In Memorial~Prince William Sound 1989

~*~

I'd rather have a heart than be loyal
Never Forgive, Never Forget

poem for twenty years
I know it’s unlikely that before,
upon my life darkness falls,
that I will have gotten hold
of Exxon Corporation by the balls.
Still, if by some mighty miracle
this should ever be so
I’d close ’em down and,
tarred and feathered,
make ’em go
straight to the Hell
which they have
so richly earned.
And finally,
in their own stinking oil,
forever they would be burned.

~D.C. McKenzie

—end transmission—


Beacons in the Darkness

21 March 2k9

“You cannot will yourself to write a poem, as you cannot will yourself to be struck by lightning.” ~Robert Pinsky

“Everywhere I go I find that a poet has been there before me.” ~Sigmund Freud

In 1999, the United Nations Educational, Scientific and Cultural Organization (UNESCO) declared that March 21st. would thereafter be celebrated as World Poetry Day. As a poet, though some would argue for ‘fool’ as an identifier instead, I would like to extend my sincere thanks to UNESCO for recognizing this vital art form; which over thousands of years has been for humanity a beacon in the darkness, around which we cling to each other; an art which has illuminated and strengthened the umbilical connections between our minds, our souls and the Universe we call home. Therefore, in honor to my peers, and with gratitude to our patrons and readers, I offer a poem…

Brian Calls

From the Schaumburg Woods
north of Chicago. Walking in such melancholy
places helps my friend mourn, and for me
nothing more of Why need be asked.

It is fall, but within the thin wood there are
katydids and cicadas singing yet.

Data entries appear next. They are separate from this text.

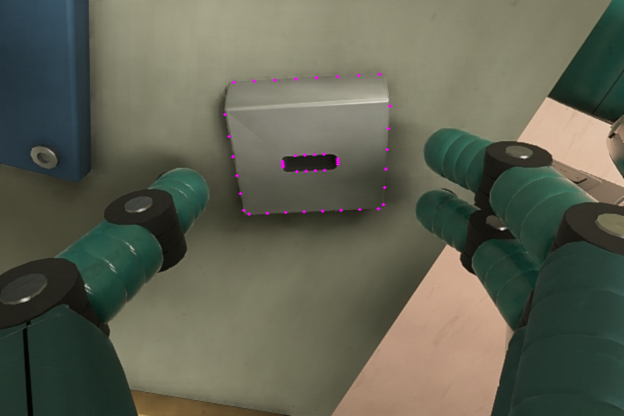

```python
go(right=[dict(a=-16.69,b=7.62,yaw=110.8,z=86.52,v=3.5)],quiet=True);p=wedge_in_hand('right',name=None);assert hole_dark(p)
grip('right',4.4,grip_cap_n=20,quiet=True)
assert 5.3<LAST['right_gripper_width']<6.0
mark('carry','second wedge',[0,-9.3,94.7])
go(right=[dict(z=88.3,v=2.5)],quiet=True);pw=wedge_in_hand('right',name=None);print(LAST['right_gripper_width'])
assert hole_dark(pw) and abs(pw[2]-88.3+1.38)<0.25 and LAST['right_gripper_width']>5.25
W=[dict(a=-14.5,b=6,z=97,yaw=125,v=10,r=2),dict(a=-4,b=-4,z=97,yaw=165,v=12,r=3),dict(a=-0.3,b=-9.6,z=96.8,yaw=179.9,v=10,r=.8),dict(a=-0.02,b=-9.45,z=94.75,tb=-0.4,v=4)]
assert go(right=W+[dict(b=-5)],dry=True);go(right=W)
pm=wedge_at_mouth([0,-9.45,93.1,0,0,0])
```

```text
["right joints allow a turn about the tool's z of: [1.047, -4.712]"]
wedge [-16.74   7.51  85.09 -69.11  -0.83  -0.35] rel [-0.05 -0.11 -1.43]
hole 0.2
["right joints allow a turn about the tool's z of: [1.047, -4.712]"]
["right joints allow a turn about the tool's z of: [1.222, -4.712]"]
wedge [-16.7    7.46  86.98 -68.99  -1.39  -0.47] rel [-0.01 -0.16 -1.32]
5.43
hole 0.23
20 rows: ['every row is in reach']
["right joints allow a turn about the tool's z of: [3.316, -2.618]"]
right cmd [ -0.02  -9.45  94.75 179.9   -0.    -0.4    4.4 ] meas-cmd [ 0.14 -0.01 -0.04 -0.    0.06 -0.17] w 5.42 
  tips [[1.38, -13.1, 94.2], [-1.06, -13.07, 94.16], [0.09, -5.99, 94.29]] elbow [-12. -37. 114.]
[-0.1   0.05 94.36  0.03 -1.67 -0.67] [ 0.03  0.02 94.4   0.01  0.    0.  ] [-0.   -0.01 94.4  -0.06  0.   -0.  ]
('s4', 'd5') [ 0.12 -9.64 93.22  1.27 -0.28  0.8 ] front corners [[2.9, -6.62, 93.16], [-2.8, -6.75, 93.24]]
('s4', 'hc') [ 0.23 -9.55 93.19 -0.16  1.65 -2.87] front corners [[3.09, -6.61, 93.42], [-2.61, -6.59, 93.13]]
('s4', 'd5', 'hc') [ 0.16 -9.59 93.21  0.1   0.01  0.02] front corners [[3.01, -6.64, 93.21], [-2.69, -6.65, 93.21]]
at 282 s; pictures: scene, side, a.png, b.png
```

A raccoon came
to see what sort of nuisance the human was about
and, satisfied, left without saying a word.

Nevermind the airplanes above, Brian says—
Here all is enrapt with sunset,
full to brimming with sunset:
barely-hardened amber, plum, ocher, and delicate russet
reflects from the mirror of a murky pond.

Under such light, the vaulting boles of mossy trees
have been reforged into pillars of marble amidst the undergrowth,
veined in van Gogh yellow, cream copper and emerald;
ruins perhaps, of a long-forgotten Temple to the Sun.

Now tuned to the subliminal song of this place,
his grief seeps into the ground, is painted into the landscape,
such that the next wanderer to venture here
will surely find the place haunted.

Tramping amongst the white-noise crackle of leaves,
which lie colorful upon countless generations of moldy kin,
-who once lived and died in their own spectacle of Autumn-
he is soothed somewhat, and our talk soon turns to easier things
—of sealing wax, the price of gas, and the downfall of current kings.
Until we exchange the latest of our frequent farewells.

He called again, after a time,
to tell me that he had run over a squashed skunk

and could not escape the death-heady stink.
We concluded finally, that so it must be
with the spectre of Death we face each day,
and the constant reek of our own oft buried fear.

We become immune, inured, numbed-from-within—
although in truth, never quite comfortable with it.

~DC McKenzie

—end transmission—


On the Mechanics of Human Empathy

20 March 2k9

“When the Special Theory of Relativity began to germinate in me, I was visited by all sorts of nervous conflicts…I used to go away for weeks in a state of confusion.”

“We still do not know one thousandth of one percent of what nature has revealed to us.”

~Albert Einstein

On 30 July 1905, Albert Einstein published a paper entitled “On the Electrodynamics of Moving Bodies”. Among the many revelations it contained was the mind-shatteringly elegant formula E=MC2, which is now emblazoned on simply everything: coffee mugs, T-shirts, computer screens, posters, and panties. (yeah, they’re out there, much to Albert’s puzzlement and dismay, I’m sure.) Yet, at the time it only caused ripples among physicists…at first. Of course, we soon learned that his work had turned physics right on its egghead, had forever changed how we perceive the very Universe.

On 20 March 1916, Einstein published a paper on his General Theory of Relativity. In short, with that monumental discovery he blew our collective freaking minds. But then again, he’d been doing that since 1905 and by that point we were sort of used to it. He was a physicist become house-hold name; Einstein was the penultimate ‘celebrity scientist’ of the century. (a relatively private man, this never sat well with him.)

As to his overall work on both Special and General Relativity? We could spend hours attempting to explain it to each other; however, unsurprisingly, Einstein himself was incredibly succinct when he said, “Put your hand on a hot stove for a minute, and it seems like an hour. Sit with a pretty girl for an hour, and it seems like a minute. THAT’S relativity.” Dig it, DaddyO, when he affirmed that all things are relative, he wasn’t kidding.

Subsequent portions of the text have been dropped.